The statement asserted that Lindahl “has threat[en]ed me many times that if I leave him he will ‘ruin me and bury me,’ that ‘I’m going in the wood chipper out back,’ ‘put me in the bottom of his lobster trap,’ or ‘throw me in jail.’” A temporary order of protection was granted (Martin, J.) the same day, barring Lindahl from entering the marital residence or going onto the property.

Two months later

The final hearing on the second complaint was held on July 12, 2022. Doe and her daughter both testified that Lindahl had made a threat of violence against Doe in April 2022. Doe testified that a few days before April 22, she and Lindahl had a “big fight” during which he threatened to throw her into a woodchipper; her daughter testified that, at some point during April 2022, she heard Lindahl, while he was in the kitchen of the home, threaten to throw Doe into a woodchipper or a lobster trap. During his testimony, Lindahl denied being in the house or speaking to Doe during April 2022.

As a result

Concluding that Lindahl felt emboldened and empowered by the dismissal of the first PFA complaint, the court noted what it stated was a credible threat Lindahl made on an unspecified date to throw Doe into a woodchipper. In a clear reference to Doe’s daughter’s testimony, the court found that Doe’s daughter had witnessed the threat and had said that she would hang herself from the front porch if anything happened to her mother. Although both Doe and her daughter had testified that Lindahl had made the threat during April 2022, the court expressed uncertainty as to when the threat was made, but commented, “Even if the event occurred prior to the dismissal of the first Complaint for Protection from Abuse, the court is entitled to consider background and history in assessing this current complaint.

The uncertainty

The court heard Doe’s testimony and Doe’s daughter’s testimony regarding Lindahl’s alleged statement sometime during April 2022 that he would “throw [Doe] in a woodchipper,” but did not make any finding about when the statement was made, and left open the possibility that it was made before Doe filed the first PFA complaint.
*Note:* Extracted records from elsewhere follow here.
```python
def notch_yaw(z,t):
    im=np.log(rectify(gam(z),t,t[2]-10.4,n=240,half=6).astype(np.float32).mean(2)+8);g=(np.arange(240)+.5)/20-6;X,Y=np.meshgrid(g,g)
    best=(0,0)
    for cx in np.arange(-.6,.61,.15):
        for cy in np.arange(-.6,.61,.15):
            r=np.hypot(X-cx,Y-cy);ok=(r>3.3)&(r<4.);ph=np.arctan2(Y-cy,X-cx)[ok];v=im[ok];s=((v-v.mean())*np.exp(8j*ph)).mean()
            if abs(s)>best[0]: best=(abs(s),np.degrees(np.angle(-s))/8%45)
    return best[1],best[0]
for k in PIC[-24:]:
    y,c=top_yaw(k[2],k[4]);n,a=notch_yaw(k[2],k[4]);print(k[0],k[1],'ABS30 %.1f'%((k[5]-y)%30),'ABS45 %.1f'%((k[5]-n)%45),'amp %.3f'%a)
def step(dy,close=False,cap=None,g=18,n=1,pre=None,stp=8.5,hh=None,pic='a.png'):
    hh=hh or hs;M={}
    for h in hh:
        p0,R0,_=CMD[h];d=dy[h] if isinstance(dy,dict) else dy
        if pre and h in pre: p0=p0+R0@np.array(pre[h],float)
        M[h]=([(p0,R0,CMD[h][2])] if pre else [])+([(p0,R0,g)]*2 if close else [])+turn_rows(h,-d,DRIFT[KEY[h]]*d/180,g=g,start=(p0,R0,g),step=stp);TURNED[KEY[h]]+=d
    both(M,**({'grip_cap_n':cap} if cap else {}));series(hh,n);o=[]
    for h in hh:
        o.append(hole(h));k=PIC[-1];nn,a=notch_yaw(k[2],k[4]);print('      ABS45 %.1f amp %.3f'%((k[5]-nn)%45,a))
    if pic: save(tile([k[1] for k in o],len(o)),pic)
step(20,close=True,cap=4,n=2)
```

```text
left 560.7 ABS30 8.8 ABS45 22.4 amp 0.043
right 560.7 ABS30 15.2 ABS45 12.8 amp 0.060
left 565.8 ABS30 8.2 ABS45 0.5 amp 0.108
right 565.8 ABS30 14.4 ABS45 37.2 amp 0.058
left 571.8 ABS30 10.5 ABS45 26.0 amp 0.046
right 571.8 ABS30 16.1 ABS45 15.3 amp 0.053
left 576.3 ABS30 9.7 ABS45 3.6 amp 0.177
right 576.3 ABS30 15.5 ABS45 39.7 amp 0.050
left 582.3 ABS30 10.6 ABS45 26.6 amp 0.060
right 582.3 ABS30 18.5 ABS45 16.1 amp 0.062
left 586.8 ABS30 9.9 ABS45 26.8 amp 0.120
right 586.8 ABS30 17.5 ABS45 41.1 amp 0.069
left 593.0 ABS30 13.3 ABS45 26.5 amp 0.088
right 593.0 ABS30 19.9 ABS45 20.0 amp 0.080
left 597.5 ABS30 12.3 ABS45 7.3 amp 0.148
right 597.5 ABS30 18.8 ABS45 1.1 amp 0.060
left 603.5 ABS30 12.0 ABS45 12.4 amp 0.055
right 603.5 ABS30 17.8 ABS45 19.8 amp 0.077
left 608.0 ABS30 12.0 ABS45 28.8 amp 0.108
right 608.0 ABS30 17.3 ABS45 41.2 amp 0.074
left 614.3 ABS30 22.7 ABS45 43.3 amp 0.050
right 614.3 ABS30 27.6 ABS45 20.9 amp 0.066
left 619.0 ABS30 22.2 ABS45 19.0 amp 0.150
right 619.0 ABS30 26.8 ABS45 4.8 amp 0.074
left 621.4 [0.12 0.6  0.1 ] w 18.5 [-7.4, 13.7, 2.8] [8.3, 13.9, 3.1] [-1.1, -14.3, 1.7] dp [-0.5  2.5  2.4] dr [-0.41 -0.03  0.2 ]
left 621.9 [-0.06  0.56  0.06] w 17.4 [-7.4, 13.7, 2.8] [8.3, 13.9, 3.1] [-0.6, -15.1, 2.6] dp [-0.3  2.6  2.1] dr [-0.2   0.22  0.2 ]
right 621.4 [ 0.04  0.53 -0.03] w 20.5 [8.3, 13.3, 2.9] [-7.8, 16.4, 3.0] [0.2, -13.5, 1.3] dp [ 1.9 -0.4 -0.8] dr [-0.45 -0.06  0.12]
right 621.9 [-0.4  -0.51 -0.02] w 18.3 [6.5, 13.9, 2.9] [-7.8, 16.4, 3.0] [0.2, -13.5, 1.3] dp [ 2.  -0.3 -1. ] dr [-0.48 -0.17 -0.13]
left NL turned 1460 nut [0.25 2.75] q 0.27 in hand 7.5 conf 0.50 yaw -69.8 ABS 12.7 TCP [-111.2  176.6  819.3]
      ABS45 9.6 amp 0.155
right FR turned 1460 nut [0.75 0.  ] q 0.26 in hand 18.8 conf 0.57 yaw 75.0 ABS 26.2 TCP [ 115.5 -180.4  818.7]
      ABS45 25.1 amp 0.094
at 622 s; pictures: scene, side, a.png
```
The issue of whether Lindahl made such a statement was part and parcel of the first PFA, which was denied by that court upon a finding that Doe was not credible. The court here did not determine whether the threat described in its findings was made before or after the dismissal of the first PFA complaint. Only if the threat that the court found Lindahl had made was not the same threat as the threat alleged in Doe’s first PFA complaint could that finding support the court’s finding of abuse.